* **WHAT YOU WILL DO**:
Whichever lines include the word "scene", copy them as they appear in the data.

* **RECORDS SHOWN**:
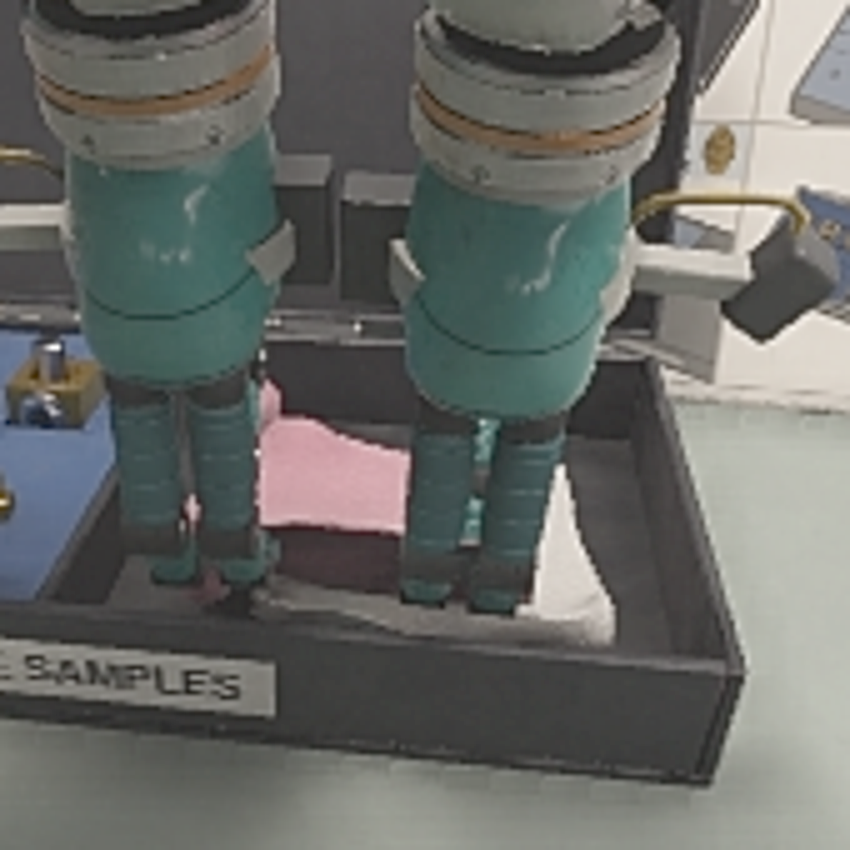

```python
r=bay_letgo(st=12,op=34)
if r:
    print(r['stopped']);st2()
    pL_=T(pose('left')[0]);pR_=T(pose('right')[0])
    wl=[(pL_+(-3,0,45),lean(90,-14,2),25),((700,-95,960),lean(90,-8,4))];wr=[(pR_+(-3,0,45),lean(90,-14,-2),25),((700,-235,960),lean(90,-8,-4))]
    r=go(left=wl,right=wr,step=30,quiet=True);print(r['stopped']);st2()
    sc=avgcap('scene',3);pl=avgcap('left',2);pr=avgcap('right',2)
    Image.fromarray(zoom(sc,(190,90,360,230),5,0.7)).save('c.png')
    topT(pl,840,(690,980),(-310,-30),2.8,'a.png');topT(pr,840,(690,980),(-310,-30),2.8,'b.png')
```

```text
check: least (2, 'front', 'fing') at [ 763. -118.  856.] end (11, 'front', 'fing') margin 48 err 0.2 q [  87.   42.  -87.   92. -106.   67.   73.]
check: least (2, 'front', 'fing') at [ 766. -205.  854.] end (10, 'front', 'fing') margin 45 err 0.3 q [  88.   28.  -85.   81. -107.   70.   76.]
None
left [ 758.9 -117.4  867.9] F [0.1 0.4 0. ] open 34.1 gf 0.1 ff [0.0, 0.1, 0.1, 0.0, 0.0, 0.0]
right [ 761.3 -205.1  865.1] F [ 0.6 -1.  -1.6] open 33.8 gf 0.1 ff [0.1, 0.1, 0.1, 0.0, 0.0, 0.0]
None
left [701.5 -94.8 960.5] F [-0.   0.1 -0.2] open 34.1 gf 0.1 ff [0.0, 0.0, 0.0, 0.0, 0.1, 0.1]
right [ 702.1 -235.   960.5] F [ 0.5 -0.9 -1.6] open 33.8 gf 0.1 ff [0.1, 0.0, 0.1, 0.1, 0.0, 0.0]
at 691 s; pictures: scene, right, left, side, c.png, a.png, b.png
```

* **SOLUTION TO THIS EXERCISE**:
    sc=avgcap('scene',3);pl=avgcap('left',2);pr=avgcap('right',2)
at 691 s; pictures: scene, right, left, side, c.png, a.png, b.png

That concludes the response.